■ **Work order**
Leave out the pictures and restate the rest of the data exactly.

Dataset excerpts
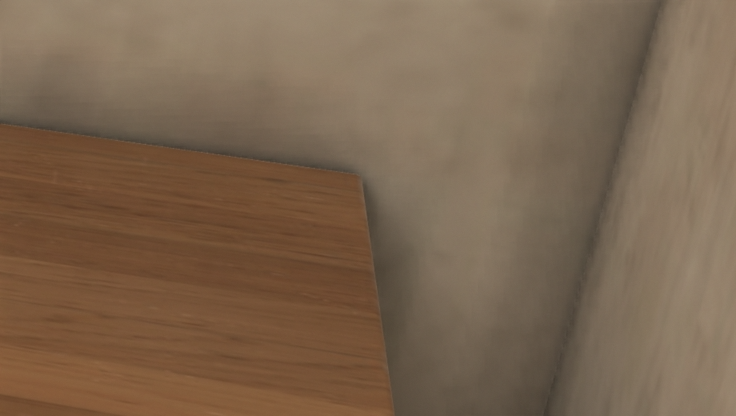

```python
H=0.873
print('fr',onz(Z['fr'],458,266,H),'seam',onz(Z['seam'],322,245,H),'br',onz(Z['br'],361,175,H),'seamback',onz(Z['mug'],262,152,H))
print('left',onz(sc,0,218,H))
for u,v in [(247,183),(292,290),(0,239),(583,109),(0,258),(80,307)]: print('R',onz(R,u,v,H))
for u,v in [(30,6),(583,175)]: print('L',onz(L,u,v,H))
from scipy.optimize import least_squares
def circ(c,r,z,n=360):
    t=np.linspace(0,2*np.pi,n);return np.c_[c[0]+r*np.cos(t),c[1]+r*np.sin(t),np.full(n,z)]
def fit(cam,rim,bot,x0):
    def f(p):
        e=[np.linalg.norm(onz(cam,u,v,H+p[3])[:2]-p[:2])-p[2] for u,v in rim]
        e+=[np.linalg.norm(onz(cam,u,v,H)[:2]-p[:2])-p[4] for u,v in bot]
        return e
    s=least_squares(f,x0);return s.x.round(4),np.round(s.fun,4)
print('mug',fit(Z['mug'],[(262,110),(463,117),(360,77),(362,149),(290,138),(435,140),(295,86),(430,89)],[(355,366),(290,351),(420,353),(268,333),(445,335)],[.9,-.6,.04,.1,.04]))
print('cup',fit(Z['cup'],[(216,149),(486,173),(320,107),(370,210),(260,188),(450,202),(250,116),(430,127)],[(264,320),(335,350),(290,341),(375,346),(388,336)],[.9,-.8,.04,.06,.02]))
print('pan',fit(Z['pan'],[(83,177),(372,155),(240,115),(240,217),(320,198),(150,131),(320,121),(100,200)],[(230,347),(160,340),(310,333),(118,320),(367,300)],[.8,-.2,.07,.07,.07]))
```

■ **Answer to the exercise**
```python
H=0.873
print('fr',onz(Z['fr'],458,266,H),'seam',onz(Z['seam'],322,245,H),'br',onz(Z['br'],361,175,H),'seamback',onz(Z['mug'],262,152,H))
print('left',onz(sc,0,218,H))
for u,v in [(247,183),(292,290),(0,239),(583,109),(0,258),(80,307)]: print('R',onz(R,u,v,H))
for u,v in [(30,6),(583,175)]: print('L',onz(L,u,v,H))
from scipy.optimize import least_squares
def circ(c,r,z,n=360):
    t=np.linspace(0,2*np.pi,n);return np.c_[c[0]+r*np.cos(t),c[1]+r*np.sin(t),np.full(n,z)]
def fit(cam,rim,bot,x0):
    def f(p):
        e=[np.linalg.norm(onz(cam,u,v,H+p[3])[:2]-p[:2])-p[2] for u,v in rim]
        e+=[np.linalg.norm(onz(cam,u,v,H)[:2]-p[:2])-p[4] for u,v in bot]
        return e
    s=least_squares(f,x0);return s.x.round(4),np.round(s.fun,4)
print('mug',fit(Z['mug'],[(262,110),(463,117),(360,77),(362,149),(290,138),(435,140),(295,86),(430,89)],[(355,366),(290,351),(420,353),(268,333),(445,335)],[.9,-.6,.04,.1,.04]))
print('cup',fit(Z['cup'],[(216,149),(486,173),(320,107),(370,210),(260,188),(450,202),(250,116),(430,127)],[(264,320),(335,350),(290,341),(375,346),(388,336)],[.9,-.8,.04,.06,.02]))
print('pan',fit(Z['pan'],[(83,177),(372,155),(240,115),(240,217),(320,198),(150,131),(320,121),(100,200)],[(230,347),(160,340),(310,333),(118,320),(367,300)],[.8,-.2,.07,.07,.07]))
```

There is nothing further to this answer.